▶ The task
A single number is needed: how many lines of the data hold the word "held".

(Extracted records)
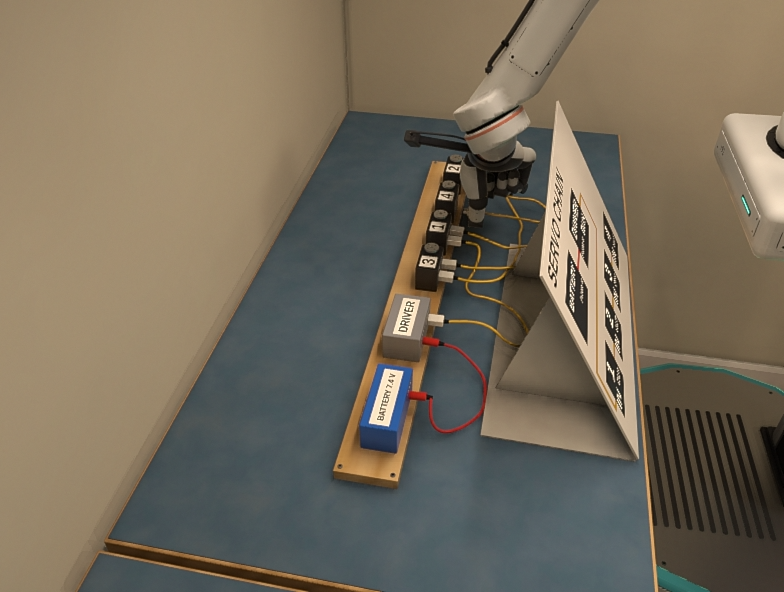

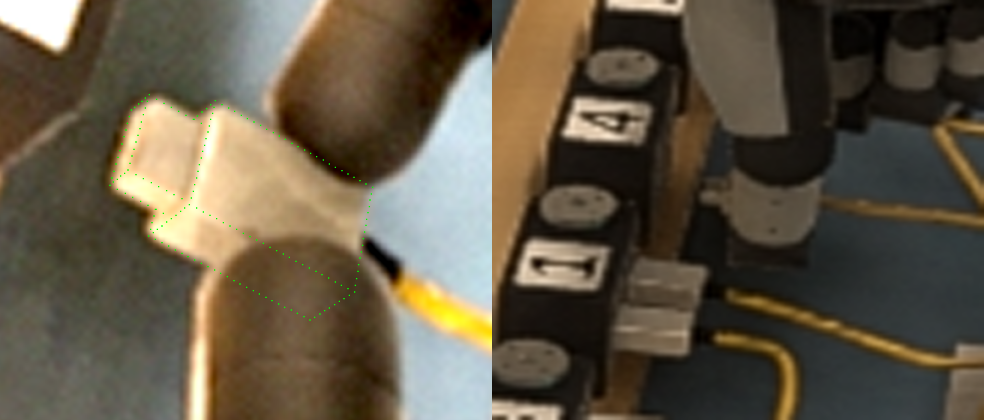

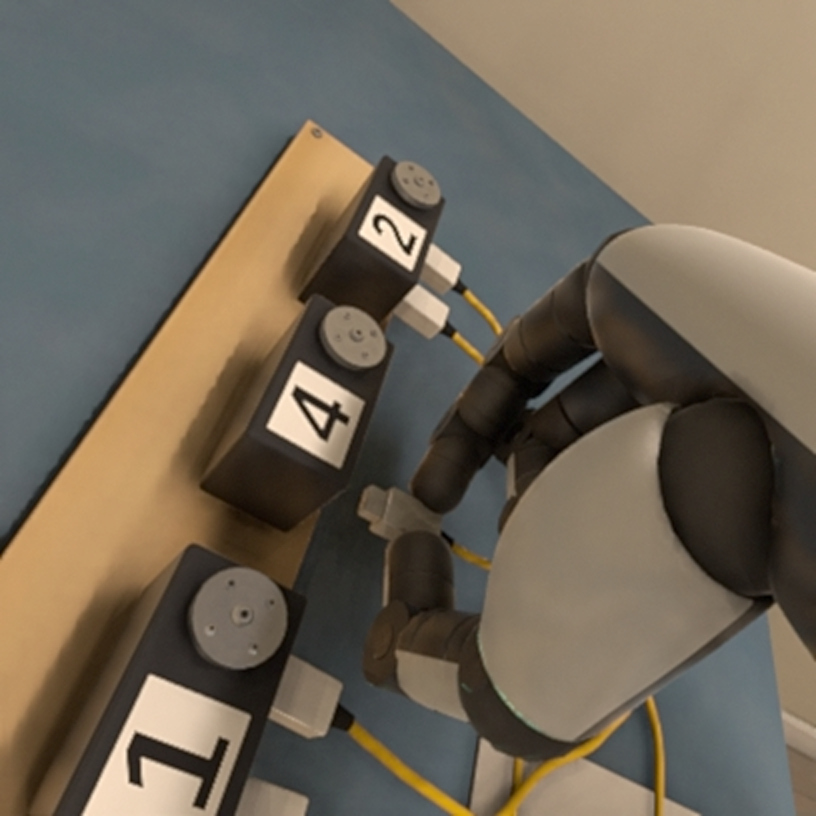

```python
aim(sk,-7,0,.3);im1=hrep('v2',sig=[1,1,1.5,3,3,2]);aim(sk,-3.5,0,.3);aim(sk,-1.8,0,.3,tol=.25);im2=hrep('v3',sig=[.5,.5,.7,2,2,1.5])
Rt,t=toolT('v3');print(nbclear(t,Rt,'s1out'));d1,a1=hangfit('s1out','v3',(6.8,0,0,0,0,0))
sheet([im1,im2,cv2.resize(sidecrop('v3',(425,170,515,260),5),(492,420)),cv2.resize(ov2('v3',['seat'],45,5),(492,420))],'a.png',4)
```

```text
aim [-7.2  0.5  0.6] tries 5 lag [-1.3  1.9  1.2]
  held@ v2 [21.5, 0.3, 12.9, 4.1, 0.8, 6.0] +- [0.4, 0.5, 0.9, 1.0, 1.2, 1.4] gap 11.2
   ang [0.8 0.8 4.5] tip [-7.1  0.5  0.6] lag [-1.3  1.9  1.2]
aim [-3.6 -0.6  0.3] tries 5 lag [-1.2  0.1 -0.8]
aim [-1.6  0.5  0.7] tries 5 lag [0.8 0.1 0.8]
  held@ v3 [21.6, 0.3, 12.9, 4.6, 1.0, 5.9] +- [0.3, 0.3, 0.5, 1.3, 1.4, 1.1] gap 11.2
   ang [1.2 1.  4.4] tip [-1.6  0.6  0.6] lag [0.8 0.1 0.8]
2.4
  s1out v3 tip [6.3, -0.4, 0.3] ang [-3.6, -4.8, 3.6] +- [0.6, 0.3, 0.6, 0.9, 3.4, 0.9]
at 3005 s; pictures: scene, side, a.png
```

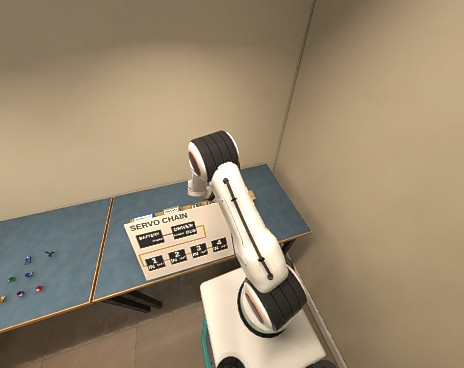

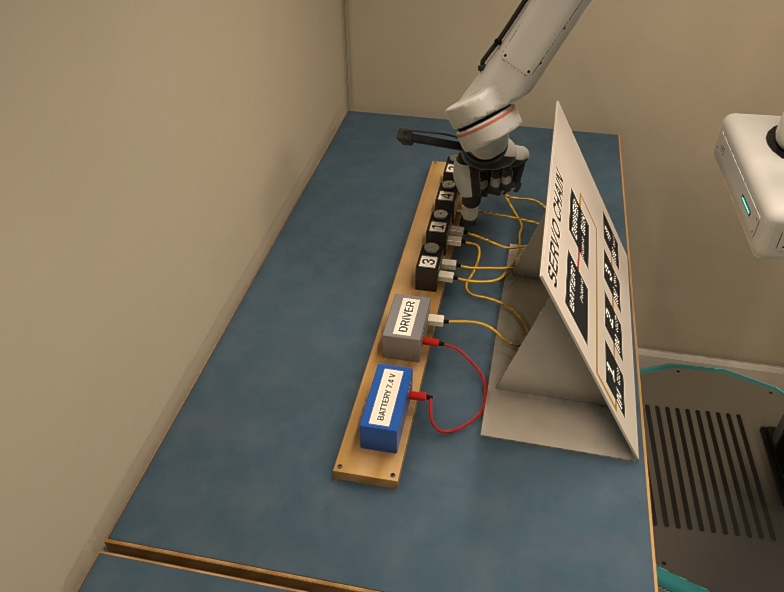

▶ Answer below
2